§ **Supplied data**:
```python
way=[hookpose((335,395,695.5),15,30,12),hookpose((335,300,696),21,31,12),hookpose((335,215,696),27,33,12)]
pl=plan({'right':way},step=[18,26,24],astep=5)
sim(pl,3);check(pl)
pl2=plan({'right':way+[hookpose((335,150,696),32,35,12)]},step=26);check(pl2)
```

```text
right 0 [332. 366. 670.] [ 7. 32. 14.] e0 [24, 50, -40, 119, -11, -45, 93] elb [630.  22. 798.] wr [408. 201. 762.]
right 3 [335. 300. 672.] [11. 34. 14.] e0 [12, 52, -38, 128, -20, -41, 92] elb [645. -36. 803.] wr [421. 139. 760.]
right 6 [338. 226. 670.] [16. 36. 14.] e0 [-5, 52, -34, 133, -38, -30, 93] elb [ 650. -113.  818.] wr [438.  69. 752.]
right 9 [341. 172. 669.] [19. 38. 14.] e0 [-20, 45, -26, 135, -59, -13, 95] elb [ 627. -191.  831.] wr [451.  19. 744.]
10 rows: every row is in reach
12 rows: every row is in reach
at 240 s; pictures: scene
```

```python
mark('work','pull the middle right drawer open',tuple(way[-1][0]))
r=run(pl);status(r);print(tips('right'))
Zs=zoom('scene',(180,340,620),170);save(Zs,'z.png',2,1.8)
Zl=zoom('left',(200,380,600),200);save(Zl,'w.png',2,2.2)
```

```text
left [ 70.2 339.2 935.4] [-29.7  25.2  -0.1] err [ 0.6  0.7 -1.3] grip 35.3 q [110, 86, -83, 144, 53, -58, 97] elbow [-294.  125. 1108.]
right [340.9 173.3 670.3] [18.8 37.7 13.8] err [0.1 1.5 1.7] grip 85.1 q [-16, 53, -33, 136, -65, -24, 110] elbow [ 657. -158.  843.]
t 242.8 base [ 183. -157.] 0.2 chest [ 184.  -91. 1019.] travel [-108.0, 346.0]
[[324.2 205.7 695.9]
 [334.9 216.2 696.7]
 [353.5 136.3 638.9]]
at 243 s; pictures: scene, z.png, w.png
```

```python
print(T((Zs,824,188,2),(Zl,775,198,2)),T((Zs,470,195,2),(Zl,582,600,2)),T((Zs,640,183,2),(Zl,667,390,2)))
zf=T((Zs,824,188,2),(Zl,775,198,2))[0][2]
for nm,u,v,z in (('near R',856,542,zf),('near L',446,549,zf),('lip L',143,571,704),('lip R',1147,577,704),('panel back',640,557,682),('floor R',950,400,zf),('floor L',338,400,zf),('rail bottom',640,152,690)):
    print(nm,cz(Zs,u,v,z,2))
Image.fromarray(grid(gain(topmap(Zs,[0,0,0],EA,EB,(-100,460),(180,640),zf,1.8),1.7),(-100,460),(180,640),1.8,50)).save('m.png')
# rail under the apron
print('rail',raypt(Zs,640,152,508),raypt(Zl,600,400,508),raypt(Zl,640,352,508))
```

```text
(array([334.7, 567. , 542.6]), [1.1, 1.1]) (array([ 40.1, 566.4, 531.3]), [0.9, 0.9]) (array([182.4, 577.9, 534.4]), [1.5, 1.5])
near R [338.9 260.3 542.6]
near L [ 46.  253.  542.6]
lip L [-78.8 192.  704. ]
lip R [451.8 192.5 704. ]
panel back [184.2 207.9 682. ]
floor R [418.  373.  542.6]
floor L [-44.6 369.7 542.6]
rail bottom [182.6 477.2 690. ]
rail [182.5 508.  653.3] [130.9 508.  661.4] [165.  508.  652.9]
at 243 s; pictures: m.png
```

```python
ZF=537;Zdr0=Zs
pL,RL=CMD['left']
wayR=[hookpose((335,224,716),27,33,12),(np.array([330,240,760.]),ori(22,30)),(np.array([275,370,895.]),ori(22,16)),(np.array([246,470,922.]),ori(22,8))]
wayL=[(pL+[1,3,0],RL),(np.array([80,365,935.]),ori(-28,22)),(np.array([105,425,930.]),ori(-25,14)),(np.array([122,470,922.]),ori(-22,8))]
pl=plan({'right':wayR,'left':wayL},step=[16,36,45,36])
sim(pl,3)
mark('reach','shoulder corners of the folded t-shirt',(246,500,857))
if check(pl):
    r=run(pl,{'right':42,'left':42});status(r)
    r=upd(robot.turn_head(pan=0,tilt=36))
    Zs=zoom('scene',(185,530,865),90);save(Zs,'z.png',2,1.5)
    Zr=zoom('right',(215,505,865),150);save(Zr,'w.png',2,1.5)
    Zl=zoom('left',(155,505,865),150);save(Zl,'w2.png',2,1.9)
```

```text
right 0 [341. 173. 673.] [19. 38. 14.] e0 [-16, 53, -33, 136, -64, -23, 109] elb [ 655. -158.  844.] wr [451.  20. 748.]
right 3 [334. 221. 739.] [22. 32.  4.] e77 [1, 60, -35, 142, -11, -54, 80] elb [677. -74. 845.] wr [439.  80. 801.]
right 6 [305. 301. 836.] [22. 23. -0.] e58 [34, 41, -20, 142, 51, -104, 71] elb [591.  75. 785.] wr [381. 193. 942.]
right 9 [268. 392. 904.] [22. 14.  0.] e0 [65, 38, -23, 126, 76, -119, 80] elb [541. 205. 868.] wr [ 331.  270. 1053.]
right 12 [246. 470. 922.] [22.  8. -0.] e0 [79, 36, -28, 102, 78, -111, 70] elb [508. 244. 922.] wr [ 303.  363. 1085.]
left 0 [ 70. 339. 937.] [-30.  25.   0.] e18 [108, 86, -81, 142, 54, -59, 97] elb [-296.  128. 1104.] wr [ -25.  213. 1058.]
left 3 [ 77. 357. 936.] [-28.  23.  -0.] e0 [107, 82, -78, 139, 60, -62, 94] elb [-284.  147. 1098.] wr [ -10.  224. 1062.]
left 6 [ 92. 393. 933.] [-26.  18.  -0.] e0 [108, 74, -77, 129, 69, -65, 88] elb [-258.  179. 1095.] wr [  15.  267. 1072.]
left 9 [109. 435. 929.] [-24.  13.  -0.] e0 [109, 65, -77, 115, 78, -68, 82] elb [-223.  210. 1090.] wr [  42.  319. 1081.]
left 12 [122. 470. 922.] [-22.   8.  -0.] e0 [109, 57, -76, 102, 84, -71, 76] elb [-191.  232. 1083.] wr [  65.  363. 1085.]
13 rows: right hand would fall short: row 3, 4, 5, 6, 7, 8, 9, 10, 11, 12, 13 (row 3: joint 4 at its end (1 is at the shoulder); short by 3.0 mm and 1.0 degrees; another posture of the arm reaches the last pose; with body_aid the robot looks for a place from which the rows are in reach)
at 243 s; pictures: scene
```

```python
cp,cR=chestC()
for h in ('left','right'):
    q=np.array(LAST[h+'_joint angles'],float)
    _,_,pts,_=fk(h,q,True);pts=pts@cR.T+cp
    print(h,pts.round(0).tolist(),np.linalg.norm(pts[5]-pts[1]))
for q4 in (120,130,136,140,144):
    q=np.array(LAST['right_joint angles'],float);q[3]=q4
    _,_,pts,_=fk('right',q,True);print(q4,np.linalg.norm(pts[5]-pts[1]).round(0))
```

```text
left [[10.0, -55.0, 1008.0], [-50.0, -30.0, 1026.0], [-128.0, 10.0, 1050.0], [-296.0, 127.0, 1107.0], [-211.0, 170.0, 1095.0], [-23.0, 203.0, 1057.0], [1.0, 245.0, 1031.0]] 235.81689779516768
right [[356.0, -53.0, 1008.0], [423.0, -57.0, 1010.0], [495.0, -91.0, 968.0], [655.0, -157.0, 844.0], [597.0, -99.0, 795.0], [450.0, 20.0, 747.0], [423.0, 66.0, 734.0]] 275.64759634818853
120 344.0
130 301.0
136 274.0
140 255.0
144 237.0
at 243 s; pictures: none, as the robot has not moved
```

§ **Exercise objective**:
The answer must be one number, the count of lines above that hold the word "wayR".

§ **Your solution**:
2